Location
- Country: Canada
- Province: British Columbia
- Land District: Kamloops Division Yale

Physical characteristics
- Source: Columbia Mountains
- Mouth: North Thompson River
- • location: east of Clearwater, Thompson Country
- • coordinates: 51°37′55″N 119°59′32″W﻿ / ﻿51.63194°N 119.99222°W
- • elevation: 400 m (1,300 ft)
- Length: 78 km (48 mi)
- Basin size: 764 km^{2} (295 sq mi)
- • location: mouth
- • average: 15.2 m^{3}/s (540 cu ft/s)
- • minimum: 0.283 m^{3}/s (10.0 cu ft/s)
- • maximum: 142 m^{3}/s (5,000 cu ft/s)

Basin features
- • right: West Raft River

= Raft River (British Columbia) =

The Raft River is a tributary of the North Thompson River, one of the main tributaries of the Fraser River, in the Canadian province of British Columbia. It flows through the Shuswap Highland region southeast of Wells Gray Provincial Park.

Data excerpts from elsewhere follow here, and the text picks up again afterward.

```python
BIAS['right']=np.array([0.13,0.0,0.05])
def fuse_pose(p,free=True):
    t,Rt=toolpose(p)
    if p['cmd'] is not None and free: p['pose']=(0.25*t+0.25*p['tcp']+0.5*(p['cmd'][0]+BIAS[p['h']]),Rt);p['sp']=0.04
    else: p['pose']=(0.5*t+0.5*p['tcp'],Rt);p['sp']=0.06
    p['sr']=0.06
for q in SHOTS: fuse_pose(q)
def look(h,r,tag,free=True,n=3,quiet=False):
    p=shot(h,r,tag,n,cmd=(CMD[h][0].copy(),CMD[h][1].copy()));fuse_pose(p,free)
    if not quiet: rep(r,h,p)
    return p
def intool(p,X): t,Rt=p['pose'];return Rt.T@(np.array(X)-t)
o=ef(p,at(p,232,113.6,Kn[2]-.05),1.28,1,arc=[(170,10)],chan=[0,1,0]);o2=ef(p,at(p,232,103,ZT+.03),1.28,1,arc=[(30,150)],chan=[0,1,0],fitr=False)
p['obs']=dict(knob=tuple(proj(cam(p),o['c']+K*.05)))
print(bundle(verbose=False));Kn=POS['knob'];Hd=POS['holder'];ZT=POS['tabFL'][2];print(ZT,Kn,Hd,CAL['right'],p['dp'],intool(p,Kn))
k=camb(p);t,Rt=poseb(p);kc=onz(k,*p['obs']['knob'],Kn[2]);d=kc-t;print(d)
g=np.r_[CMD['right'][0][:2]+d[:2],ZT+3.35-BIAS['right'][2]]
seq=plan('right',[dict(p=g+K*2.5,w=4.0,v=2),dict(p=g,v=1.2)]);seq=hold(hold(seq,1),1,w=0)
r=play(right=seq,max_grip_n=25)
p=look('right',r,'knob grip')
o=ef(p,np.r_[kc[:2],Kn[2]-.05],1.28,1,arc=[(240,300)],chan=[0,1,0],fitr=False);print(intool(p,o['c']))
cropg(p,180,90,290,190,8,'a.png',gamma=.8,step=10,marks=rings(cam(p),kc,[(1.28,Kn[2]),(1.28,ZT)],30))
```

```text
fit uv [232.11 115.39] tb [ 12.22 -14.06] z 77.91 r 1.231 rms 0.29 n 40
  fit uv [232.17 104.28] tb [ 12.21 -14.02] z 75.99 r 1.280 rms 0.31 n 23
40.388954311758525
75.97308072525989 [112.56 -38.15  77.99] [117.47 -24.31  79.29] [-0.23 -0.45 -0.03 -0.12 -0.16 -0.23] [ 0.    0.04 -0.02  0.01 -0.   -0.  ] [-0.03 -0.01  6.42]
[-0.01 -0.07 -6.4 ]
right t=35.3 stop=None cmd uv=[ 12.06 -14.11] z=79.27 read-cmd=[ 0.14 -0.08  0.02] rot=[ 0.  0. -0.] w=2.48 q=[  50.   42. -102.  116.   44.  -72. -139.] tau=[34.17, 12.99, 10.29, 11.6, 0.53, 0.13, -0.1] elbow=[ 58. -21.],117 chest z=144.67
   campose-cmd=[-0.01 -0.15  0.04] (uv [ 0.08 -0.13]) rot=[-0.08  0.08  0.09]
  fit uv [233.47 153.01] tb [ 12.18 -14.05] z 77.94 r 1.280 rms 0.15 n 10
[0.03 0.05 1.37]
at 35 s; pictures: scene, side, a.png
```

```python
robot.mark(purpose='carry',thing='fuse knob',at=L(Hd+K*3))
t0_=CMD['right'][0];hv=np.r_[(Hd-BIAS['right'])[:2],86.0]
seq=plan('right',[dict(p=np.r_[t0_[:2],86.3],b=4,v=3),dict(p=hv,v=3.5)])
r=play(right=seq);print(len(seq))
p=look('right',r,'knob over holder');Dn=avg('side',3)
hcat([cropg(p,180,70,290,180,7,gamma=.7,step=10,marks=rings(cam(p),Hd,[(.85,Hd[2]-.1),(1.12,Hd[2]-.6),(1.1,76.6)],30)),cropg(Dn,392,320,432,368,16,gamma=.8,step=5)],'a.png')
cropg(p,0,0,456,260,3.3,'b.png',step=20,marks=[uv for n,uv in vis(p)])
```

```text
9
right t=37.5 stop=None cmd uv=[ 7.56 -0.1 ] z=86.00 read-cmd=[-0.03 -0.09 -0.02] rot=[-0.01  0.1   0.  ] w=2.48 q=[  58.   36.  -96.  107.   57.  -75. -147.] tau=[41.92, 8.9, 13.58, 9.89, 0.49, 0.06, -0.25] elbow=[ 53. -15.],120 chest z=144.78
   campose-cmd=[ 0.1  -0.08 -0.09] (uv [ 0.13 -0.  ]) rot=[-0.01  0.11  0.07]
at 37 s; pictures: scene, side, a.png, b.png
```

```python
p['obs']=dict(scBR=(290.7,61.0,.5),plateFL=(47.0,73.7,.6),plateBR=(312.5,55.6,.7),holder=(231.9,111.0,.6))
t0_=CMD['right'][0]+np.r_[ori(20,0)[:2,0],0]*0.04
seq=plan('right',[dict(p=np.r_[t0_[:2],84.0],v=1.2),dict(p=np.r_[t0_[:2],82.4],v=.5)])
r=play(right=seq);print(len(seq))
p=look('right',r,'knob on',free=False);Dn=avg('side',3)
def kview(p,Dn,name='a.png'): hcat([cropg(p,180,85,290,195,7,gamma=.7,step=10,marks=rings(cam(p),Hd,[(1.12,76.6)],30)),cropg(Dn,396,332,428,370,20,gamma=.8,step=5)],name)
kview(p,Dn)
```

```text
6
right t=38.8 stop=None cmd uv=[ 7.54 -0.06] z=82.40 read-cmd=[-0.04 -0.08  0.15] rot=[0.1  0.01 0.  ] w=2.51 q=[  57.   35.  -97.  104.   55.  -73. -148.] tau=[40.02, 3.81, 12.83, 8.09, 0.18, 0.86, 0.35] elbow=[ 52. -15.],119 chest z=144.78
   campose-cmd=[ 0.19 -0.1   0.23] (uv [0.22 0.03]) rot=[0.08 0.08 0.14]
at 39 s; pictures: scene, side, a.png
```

Most of the Raft River's watershed lies outside the boundaries of Wells Gray, except for some of the headwaters of the West Raft River tributary.

==Course==
The Raft River originates in the Columbia Mountains between Wells Gray Provincial Park and the North Thompson River, south of the Blue River and southwest of the town of Blue River. It flows generally south through the Shuswap Highland to join the North Thompson River just east of Clearwater.

As the Raft River flows south it is joined by tributaries such as Richie Creek, Stratton Creek, Maxwell Creek, West Raft River, Blowhole Creek, Moilliet Creek, McCorvie Creek, and Willis Creek.